M. de Grandmaison no puede enumerar todos los rasgos de tantos y tantos españoles como se ofrecieron á la obra meritoria de albergar á los sacerdotes franceses, y á muchos también que no lo eran, personas de la nobleza y del ejército que renunciaron á su patria, dominada por la infame canalla del Terror. Pero no le está bien presentar á los españoles sintiendo, pasados los primeros   —428→   días, la frialdad que atribuye á algunos en sus inclinaciones humanitarias. «A decir verdad, exclama después de exhalar sus quejas, el episcopado y el pueblo bajo no los desmintieron jamás; pero ciertos miembros del clero, y sobre todo el Gobierno de Madrid, no manifestaron su benevolencia constantemente.»

Porque, y eso no lo han ocultado nuestros historiadores, el canónigo Bedoya entre ellos, algunos religiosos españoles condenaron en el púlpito la fuga de los franceses, echándoles en cara el haber abandonado su rebaño en la hora de la persecución, esto es, en la del peligro. Lamentáronlo, y con razón, los proscriptos, y procuraron vindicarse, haciéndolo con argumentos que, para probar que eran oídos y respetados, no necesitamos decir sino que una de las contestaciones á la censura de nuestros predicadores fué impresa en el mismo Orense, con la aquiescencia, y quizás con el dinero del obispo. Pero esa polémica, como la provocada por el prelado de Santander, Sr. Menéndez de Luarca, sacerdote apasionadísimo é intolerante, sobre el traje, los peinados y maneras de los curas franceses, cubiertos, decía, de vanidad, rebosando olores, cargados de mundo, para esparcir mundo por el mundo, se entabló cuando España recogía el guante lanzádole por la Convención en 7 de Marzo de 1793. Tiene, pues, en eso su disculpa.

El mismo Grandmaison la deja entrever. «La guerra, dice en su libro, produjo también sus efectos en la suerte de nuestros proscriptos.
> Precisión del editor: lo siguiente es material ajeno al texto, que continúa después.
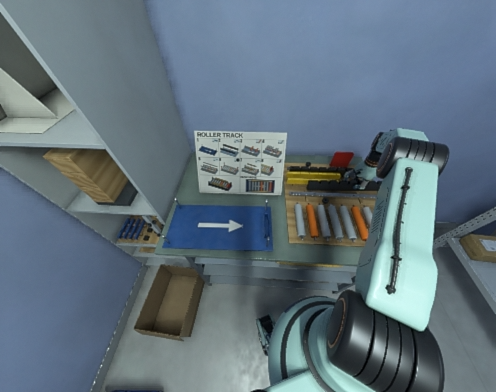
Aunque lejos de las operaciones militares, seguían con ansiedad combates que por todos estilos habrían de serles dolorosos; su patriotismo sufría con las derrotas de las tropas francesas, y, cuando retrocedían los españoles, resultaba una victoria para los principios disolventes que arruinaban al país después de haberlos echado de él.» Y digo yo: ¿Era de extrañar que en un pueblo alzado con el entusiasmo patriótico que reveló por aquellos días el español, herido, además, en sus sentimientos monárquicos y religiosos, con la ira en el corazón por el asesinato del soberano, pariente mayor del suyo, y con el anhelo de vengar las intrusiones, manifiestas ya, de los convencionales en nuestro gobierno y en la manera de ser nuestra; era extraño, repito, que hubiera alguno que, olvidando los deberes del huésped, se revolviese   —429→   contra los que, emigrados y todo, nunca dejaban de alardear de su nacionalidad? El clero, el bajo sobre todo, ni lo ilustrado entonces de lo que debiera ser, ni exento de las exaltaciones patrióticas que caracterizaron las luchas de fines de aquel siglo y principios del actual, se acordó acaso de aquellas legiones de mártires españoles que se vanagloriaban de confesar su fe ante verdugos tan fieros como Robespierre y desafiando tormentos mucho más terribles y dolorosos que los inventados por un Carrier, un Lebon y tantos otros seides de aquel malvado.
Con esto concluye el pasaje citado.